Thursday, January 27, 2011

High Score, Dad!

I was playing the rom from my old Tetris DX game for Gameboy. Don't ask, I had a disk packed with copies of games I've bought in the event (as like now) that I can't find the real cartridge.
When I loaded it up it had only one choice, "Entry". Entry is where you type in your player names into one or all of three slots.
On the cartridge I have two slots taken by names. One saying BRENT and the other saying DAD. I was reminded of him, even when this rom was clean. No high scores, no save files and no DAD, but Tetris was his game and it became mine as I got better at it. Eventually he had no high scores on the cartridge, because I had beaten them all in Marathon and 40 Lines after he'd died.
I've always been very quick to adapt and I don't often miss people. It is something I atone to me being a water sign and I am quick proud of.
Sometimes, however, like these times, I do miss people and then it passes.
Here was this game that had always had somewhat of a melancholy theme and it lacked the BRENT and DAD I had never put the effort in to change.

It's weird the things you remember about people though or the things that remind us of them, too.
When it comes to, say, one of the girls I particularly cared for then it's how it feels to have put my arms around their waste when standing behind them, or the first time I kissed Emma in particular, or this one memory of sitting across ways on a small staircase while my first girlfriend leaned back against my middle section. That memory in particular was during a rough time for me and I remember just how calming and centering it was for me in that moment.
Or perhaps the smell of beer. As many times since that I've drank, the smell of domestic beer always takes me back to sitting on the front porch of my Aunt Cyndi's summer home at Lake Gaston. It was vacation spot and generally at one person or another always one on hand.
The smell of nail polish reminds of my Mother's old nail specialist back in Suffolk, Virginia.
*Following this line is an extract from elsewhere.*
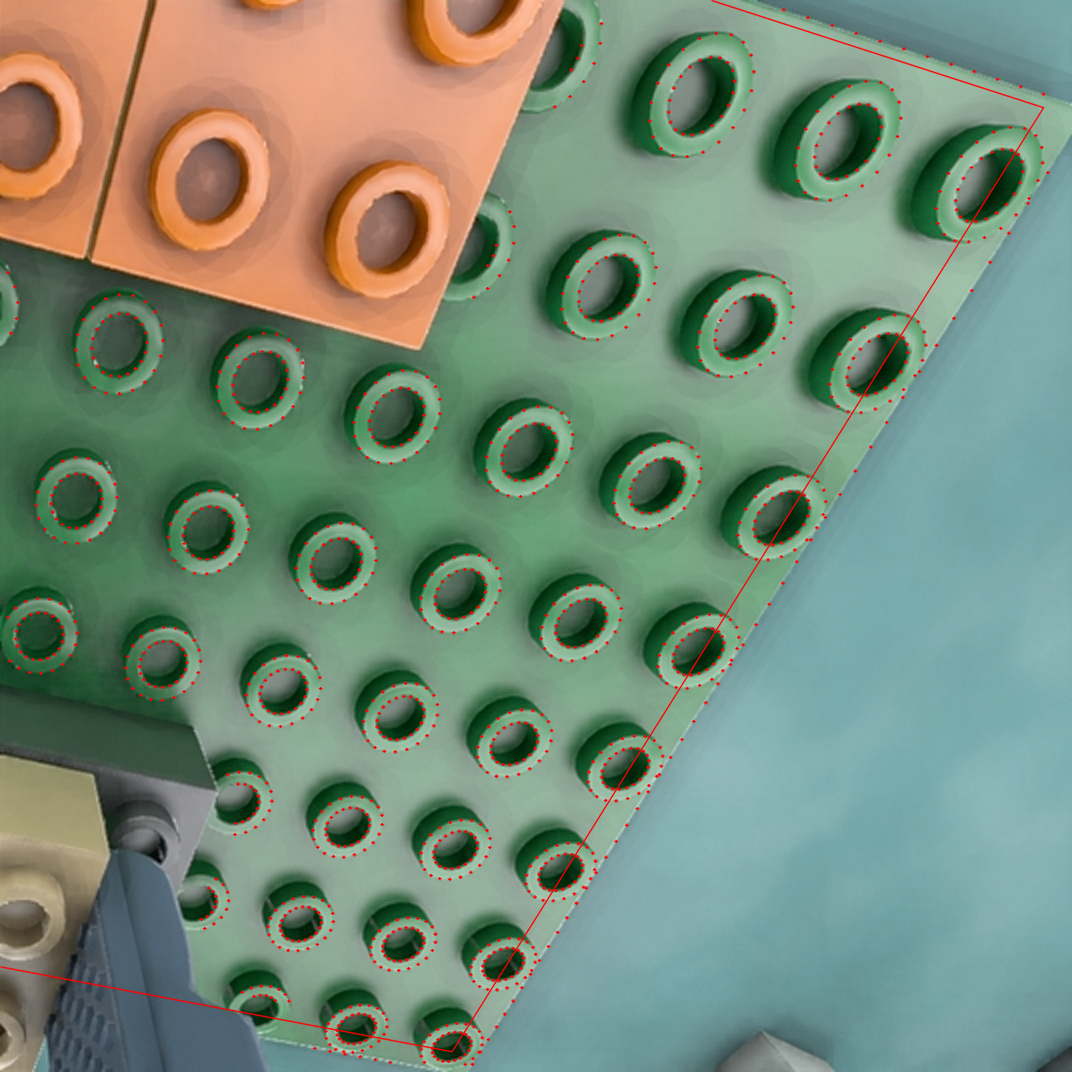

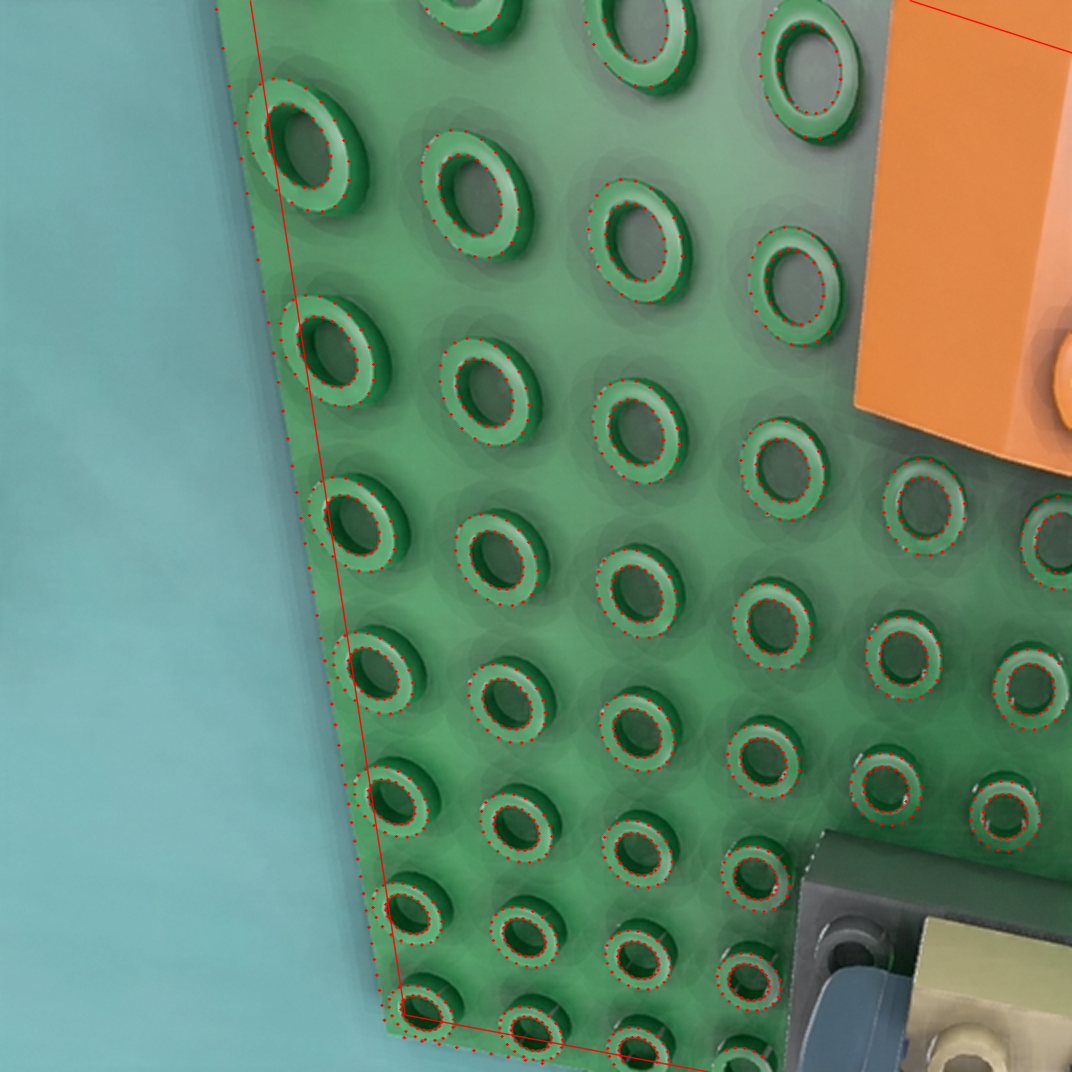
No surprise.
My dad.... Well, the most vivid memory I have is how ruff the stubble on his face was against my hand or my cheek. I didn't care back then, but it's something of a precious memory now.
As many times as I've smoked and the fact that I generally hang out with smokers, you'd think this thought would have perished. the smell of good cigarettes still takes me back to sitting on the front stoop in Chesapeake where my dad was sitting in a chair watching the lightning shatter the sky. In fact, I've always loved the smell. It's like going home for the first time in years.
Cigars on the other hand, which I prefer for myself on rare occasion, by the way, remind me in scent of Rusty. He smokes cigars and I remember a rather ridiculous action he did through blowing smoke out his mouth, sniffing once then acknowledging it with a "hm."